Emily Swihart: 17:47You know, like, we select plants today. Like, we choose for different characteristics. Like, they would be doing the same thing. So over time, different cultivars of, of each of these would emerge. And so I think that's really neat.
Emily Swihart: 18:01You two found some lists. Ken, do you want to share your list? Yours was pretty extensive of like a quantity of different cultivars. I put you right on the spot. You got that buried in all your notes.
Emily Swihart: 18:13So Let
Ken Johnson: 18:13me find my pape I didn't make notes. I just have stuff highlighted in papers. So Okay. So, yeah, so this is this paper is historical indigenous food preparation using produce or the three sisters intercropping system. And so this, they're talking about so this is predominant a lot of it, at least according to this paper, is, you know, in Northeastern US and Southern US is where you see a lot three sisters, but it was still done, you know, around around North America.
Ken Johnson: 18:48So here there were genetic information verifies that certain northern flints were selected for high sugar, low oil, and high starch contents or heavy seed coat.
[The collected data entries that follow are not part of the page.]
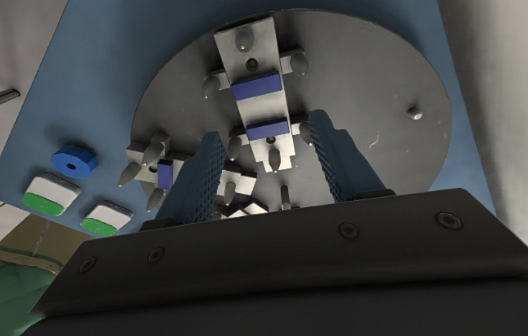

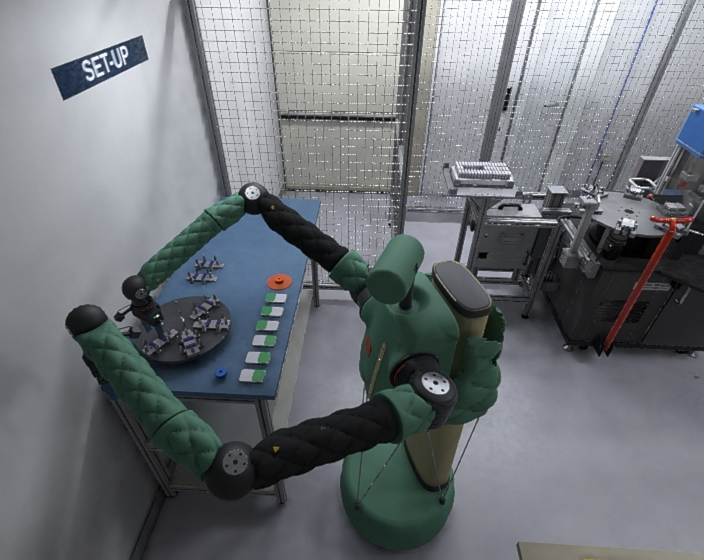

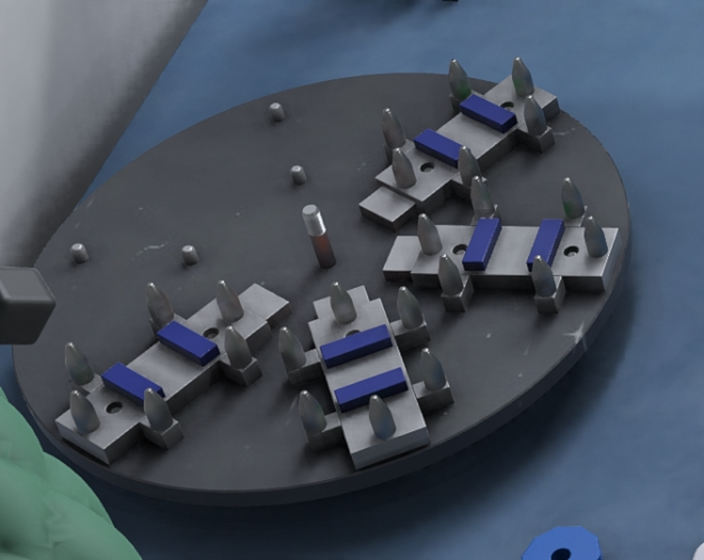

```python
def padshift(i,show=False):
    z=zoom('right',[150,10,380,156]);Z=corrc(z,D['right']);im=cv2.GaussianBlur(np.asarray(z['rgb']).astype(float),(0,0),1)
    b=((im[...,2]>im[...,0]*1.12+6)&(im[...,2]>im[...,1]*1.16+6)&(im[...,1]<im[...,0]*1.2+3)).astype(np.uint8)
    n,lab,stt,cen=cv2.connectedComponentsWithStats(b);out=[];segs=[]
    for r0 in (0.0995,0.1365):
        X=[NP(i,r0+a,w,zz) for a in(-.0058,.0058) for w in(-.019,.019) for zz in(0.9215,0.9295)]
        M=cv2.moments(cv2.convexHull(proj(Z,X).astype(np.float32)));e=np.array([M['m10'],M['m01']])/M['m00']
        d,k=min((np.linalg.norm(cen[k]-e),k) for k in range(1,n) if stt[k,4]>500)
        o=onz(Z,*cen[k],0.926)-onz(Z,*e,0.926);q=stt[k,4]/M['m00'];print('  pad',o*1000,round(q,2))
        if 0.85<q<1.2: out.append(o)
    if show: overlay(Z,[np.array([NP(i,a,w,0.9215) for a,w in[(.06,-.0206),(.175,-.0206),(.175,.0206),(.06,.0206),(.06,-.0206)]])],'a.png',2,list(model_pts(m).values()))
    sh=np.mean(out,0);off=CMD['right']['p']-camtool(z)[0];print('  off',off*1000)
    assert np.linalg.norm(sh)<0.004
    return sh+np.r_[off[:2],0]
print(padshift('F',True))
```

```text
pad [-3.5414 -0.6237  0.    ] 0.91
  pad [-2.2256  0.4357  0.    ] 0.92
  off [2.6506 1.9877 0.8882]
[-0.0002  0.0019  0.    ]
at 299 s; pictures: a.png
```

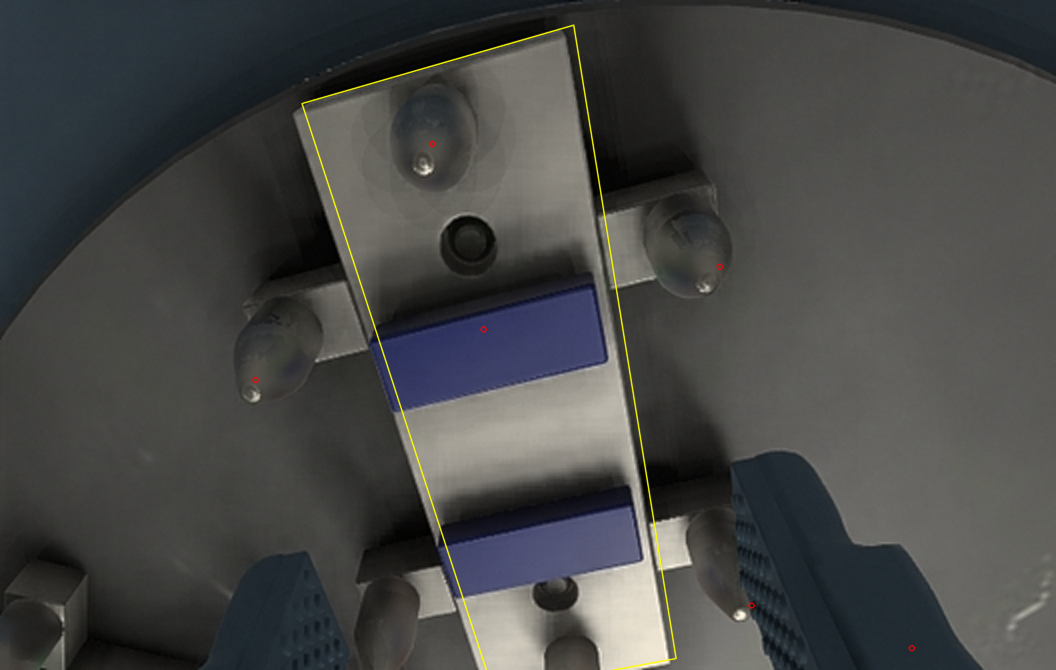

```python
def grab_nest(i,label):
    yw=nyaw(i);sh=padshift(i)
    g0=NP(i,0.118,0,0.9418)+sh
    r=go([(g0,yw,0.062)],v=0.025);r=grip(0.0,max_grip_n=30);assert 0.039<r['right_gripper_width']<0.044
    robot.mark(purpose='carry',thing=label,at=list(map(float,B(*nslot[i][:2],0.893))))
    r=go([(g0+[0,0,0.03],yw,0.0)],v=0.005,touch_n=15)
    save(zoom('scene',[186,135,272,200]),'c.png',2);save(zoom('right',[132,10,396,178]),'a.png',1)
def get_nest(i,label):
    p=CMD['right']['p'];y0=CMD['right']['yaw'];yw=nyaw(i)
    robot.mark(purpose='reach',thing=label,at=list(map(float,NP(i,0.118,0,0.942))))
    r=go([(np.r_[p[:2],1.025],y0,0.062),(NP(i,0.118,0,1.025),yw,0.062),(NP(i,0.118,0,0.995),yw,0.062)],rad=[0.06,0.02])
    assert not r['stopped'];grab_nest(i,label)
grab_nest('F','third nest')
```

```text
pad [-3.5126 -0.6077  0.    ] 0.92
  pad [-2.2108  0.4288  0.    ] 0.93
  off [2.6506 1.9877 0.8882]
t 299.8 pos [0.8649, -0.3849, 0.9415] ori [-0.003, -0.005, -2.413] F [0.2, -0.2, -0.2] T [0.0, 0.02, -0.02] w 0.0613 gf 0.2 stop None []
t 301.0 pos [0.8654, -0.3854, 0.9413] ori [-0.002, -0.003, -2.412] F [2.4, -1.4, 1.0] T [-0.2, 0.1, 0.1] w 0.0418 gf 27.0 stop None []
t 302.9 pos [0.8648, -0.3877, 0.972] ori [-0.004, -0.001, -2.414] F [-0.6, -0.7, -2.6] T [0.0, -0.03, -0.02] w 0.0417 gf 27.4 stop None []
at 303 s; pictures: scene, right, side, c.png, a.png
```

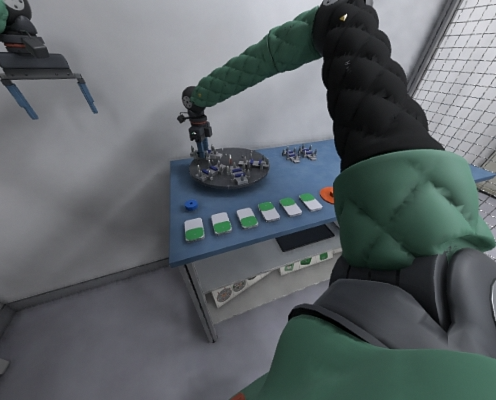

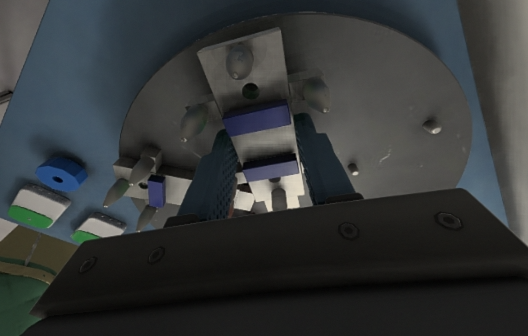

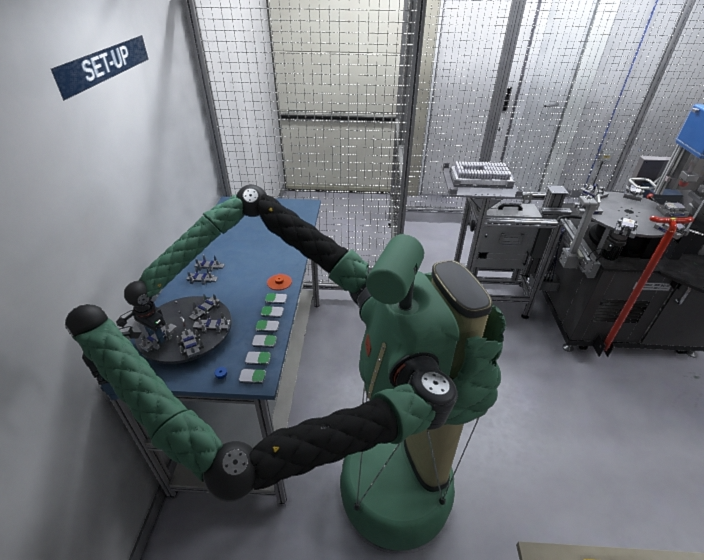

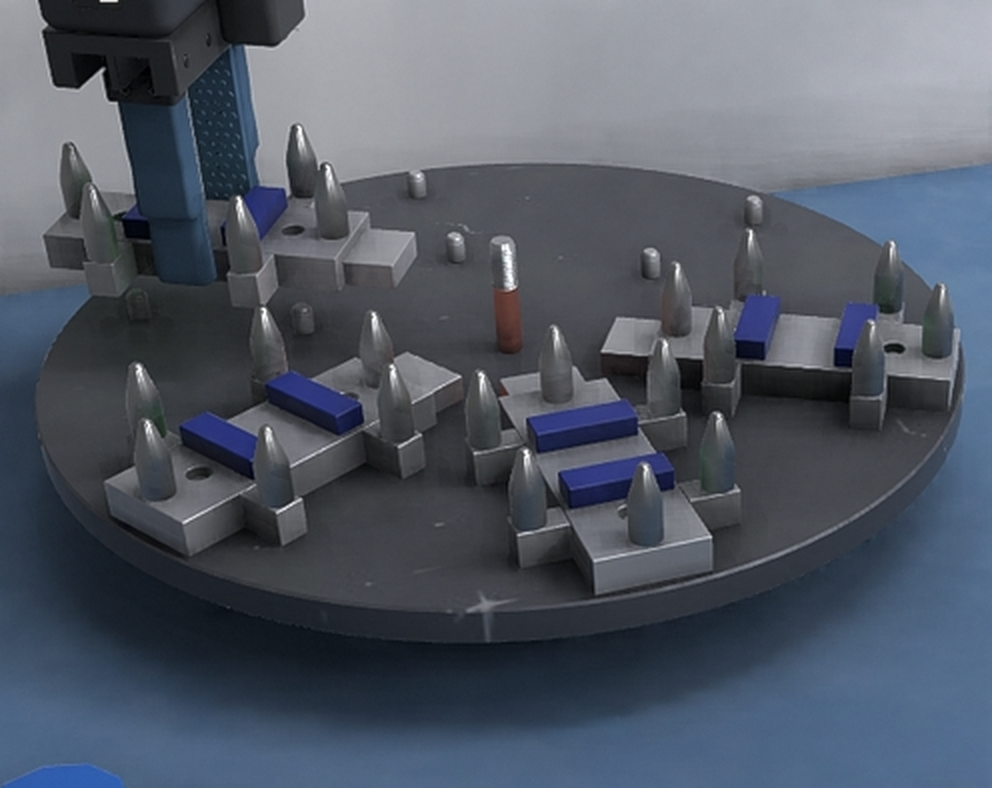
There's listed one paper they're citing or source they're citing listed 33 sweet corn varieties. Popcorn was also a group special group of flint corn, of which 25 varieties were recognized, and potted corn was suggested, a very primitive form of corn described by another one. Then for beans, now there's one source they're citing, 60 different varieties, and they gave details of 27 of them. Another paper lists 23 varieties from and they actually have names, so they don't read all of them.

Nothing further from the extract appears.